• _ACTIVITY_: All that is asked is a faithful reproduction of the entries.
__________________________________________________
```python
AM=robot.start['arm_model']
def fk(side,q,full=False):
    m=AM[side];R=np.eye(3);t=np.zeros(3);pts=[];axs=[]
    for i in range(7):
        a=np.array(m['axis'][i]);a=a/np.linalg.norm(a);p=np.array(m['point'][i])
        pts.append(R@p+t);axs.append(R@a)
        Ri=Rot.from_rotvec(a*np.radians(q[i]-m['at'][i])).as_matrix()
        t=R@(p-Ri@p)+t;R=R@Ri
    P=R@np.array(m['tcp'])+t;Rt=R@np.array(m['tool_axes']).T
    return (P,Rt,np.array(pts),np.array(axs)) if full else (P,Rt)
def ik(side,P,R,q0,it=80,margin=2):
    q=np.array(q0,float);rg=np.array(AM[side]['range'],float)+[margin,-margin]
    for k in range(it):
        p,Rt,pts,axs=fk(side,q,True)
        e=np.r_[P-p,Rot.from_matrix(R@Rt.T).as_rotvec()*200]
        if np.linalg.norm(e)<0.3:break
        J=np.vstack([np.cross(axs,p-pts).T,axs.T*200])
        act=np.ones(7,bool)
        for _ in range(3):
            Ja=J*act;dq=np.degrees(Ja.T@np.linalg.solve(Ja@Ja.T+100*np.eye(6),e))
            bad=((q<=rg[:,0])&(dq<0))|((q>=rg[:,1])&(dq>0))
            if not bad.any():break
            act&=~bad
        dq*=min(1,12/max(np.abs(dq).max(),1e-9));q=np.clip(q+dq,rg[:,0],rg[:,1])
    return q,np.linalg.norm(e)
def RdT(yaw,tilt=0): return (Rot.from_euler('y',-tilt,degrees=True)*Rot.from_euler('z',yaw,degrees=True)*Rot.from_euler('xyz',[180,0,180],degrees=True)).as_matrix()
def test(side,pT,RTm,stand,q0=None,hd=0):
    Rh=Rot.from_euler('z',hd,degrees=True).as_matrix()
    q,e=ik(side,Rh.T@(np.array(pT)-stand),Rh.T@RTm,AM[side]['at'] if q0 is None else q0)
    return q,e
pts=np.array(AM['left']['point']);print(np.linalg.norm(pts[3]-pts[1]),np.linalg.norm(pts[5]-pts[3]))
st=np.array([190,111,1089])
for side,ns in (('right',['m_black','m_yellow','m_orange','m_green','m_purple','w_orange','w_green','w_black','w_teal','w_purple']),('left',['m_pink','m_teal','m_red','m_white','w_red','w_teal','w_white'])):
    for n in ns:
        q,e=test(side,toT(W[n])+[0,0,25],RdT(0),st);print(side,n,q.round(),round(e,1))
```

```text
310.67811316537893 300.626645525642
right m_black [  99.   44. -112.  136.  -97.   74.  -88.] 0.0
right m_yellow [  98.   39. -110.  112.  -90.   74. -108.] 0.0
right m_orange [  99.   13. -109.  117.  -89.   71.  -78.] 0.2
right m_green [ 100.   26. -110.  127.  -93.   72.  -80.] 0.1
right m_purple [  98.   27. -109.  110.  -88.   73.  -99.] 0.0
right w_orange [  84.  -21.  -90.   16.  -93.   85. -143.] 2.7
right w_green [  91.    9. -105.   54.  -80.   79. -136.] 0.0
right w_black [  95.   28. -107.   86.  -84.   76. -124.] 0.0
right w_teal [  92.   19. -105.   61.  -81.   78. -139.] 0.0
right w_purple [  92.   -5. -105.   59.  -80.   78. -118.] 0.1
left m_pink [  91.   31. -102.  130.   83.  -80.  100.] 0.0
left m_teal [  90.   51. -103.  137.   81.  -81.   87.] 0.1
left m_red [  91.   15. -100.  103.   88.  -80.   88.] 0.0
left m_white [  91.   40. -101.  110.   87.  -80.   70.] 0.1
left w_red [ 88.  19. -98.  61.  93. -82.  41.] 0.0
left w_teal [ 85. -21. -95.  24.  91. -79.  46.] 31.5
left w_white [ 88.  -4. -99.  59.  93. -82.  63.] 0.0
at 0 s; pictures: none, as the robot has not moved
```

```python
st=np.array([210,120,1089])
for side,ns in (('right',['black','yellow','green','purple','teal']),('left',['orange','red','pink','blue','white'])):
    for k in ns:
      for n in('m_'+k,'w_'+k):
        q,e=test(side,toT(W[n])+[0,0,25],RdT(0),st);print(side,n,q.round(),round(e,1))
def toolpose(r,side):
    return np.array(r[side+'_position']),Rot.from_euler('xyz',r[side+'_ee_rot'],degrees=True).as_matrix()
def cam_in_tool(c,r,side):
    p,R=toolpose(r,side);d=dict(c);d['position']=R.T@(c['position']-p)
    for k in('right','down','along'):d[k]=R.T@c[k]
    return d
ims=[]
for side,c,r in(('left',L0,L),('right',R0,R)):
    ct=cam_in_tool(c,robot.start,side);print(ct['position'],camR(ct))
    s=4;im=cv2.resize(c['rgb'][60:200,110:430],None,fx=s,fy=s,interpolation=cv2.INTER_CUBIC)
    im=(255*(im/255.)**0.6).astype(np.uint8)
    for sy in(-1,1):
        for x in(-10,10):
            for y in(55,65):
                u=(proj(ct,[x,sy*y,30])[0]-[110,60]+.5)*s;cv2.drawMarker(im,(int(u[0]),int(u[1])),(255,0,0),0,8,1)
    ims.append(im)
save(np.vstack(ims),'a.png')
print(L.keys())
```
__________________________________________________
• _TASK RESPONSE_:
```python
AM=robot.start['arm_model']
def fk(side,q,full=False):
    m=AM[side];R=np.eye(3);t=np.zeros(3);pts=[];axs=[]
    for i in range(7):
        a=np.array(m['axis'][i]);a=a/np.linalg.norm(a);p=np.array(m['point'][i])
        pts.append(R@p+t);axs.append(R@a)
        Ri=Rot.from_rotvec(a*np.radians(q[i]-m['at'][i])).as_matrix()
        t=R@(p-Ri@p)+t;R=R@Ri
    P=R@np.array(m['tcp'])+t;Rt=R@np.array(m['tool_axes']).T
    return (P,Rt,np.array(pts),np.array(axs)) if full else (P,Rt)
def ik(side,P,R,q0,it=80,margin=2):
    q=np.array(q0,float);rg=np.array(AM[side]['range'],float)+[margin,-margin]
    for k in range(it):
        p,Rt,pts,axs=fk(side,q,True)
        e=np.r_[P-p,Rot.from_matrix(R@Rt.T).as_rotvec()*200]
        if np.linalg.norm(e)<0.3:break
        J=np.vstack([np.cross(axs,p-pts).T,axs.T*200])
        act=np.ones(7,bool)
        for _ in range(3):
            Ja=J*act;dq=np.degrees(Ja.T@np.linalg.solve(Ja@Ja.T+100*np.eye(6),e))
            bad=((q<=rg[:,0])&(dq<0))|((q>=rg[:,1])&(dq>0))
            if not bad.any():break
            act&=~bad
        dq*=min(1,12/max(np.abs(dq).max(),1e-9));q=np.clip(q+dq,rg[:,0],rg[:,1])
    return q,np.linalg.norm(e)
def RdT(yaw,tilt=0): return (Rot.from_euler('y',-tilt,degrees=True)*Rot.from_euler('z',yaw,degrees=True)*Rot.from_euler('xyz',[180,0,180],degrees=True)).as_matrix()
def test(side,pT,RTm,stand,q0=None,hd=0):
    Rh=Rot.from_euler('z',hd,degrees=True).as_matrix()
    q,e=ik(side,Rh.T@(np.array(pT)-stand),Rh.T@RTm,AM[side]['at'] if q0 is None else q0)
    return q,e
pts=np.array(AM['left']['point']);print(np.linalg.norm(pts[3]-pts[1]),np.linalg.norm(pts[5]-pts[3]))
st=np.array([190,111,1089])
for side,ns in (('right',['m_black','m_yellow','m_orange','m_green','m_purple','w_orange','w_green','w_black','w_teal','w_purple']),('left',['m_pink','m_teal','m_red','m_white','w_red','w_teal','w_white'])):
    for n in ns:
        q,e=test(side,toT(W[n])+[0,0,25],RdT(0),st);print(side,n,q.round(),round(e,1))
```

```text
310.67811316537893 300.626645525642
right m_black [  99.   44. -112.  136.  -97.   74.  -88.] 0.0
right m_yellow [  98.   39. -110.  112.  -90.   74. -108.] 0.0
right m_orange [  99.   13. -109.  117.  -89.   71.  -78.] 0.2
right m_green [ 100.   26. -110.  127.  -93.   72.  -80.] 0.1
right m_purple [  98.   27. -109.  110.  -88.   73.  -99.] 0.0
right w_orange [  84.  -21.  -90.   16.  -93.   85. -143.] 2.7
right w_green [  91.    9. -105.   54.  -80.   79. -136.] 0.0
right w_black [  95.   28. -107.   86.  -84.   76. -124.] 0.0
right w_teal [  92.   19. -105.   61.  -81.   78. -139.] 0.0
right w_purple [  92.   -5. -105.   59.  -80.   78. -118.] 0.1
left m_pink [  91.   31. -102.  130.   83.  -80.  100.] 0.0
left m_teal [  90.   51. -103.  137.   81.  -81.   87.] 0.1
left m_red [  91.   15. -100.  103.   88.  -80.   88.] 0.0
left m_white [  91.   40. -101.  110.   87.  -80.   70.] 0.1
left w_red [ 88.  19. -98.  61.  93. -82.  41.] 0.0
left w_teal [ 85. -21. -95.  24.  91. -79.  46.] 31.5
left w_white [ 88.  -4. -99.  59.  93. -82.  63.] 0.0
at 0 s; pictures: none, as the robot has not moved
```

```python
st=np.array([210,120,1089])
for side,ns in (('right',['black','yellow','green','purple','teal']),('left',['orange','red','pink','blue','white'])):
    for k in ns:
      for n in('m_'+k,'w_'+k):
        q,e=test(side,toT(W[n])+[0,0,25],RdT(0),st);print(side,n,q.round(),round(e,1))
def toolpose(r,side):
    return np.array(r[side+'_position']),Rot.from_euler('xyz',r[side+'_ee_rot'],degrees=True).as_matrix()
def cam_in_tool(c,r,side):
    p,R=toolpose(r,side);d=dict(c);d['position']=R.T@(c['position']-p)
    for k in('right','down','along'):d[k]=R.T@c[k]
    return d
ims=[]
for side,c,r in(('left',L0,L),('right',R0,R)):
    ct=cam_in_tool(c,robot.start,side);print(ct['position'],camR(ct))
    s=4;im=cv2.resize(c['rgb'][60:200,110:430],None,fx=s,fy=s,interpolation=cv2.INTER_CUBIC)
    im=(255*(im/255.)**0.6).astype(np.uint8)
    for sy in(-1,1):
        for x in(-10,10):
            for y in(55,65):
                u=(proj(ct,[x,sy*y,30])[0]-[110,60]+.5)*s;cv2.drawMarker(im,(int(u[0]),int(u[1])),(255,0,0),0,8,1)
    ims.append(im)
save(np.vstack(ims),'a.png')
print(L.keys())
```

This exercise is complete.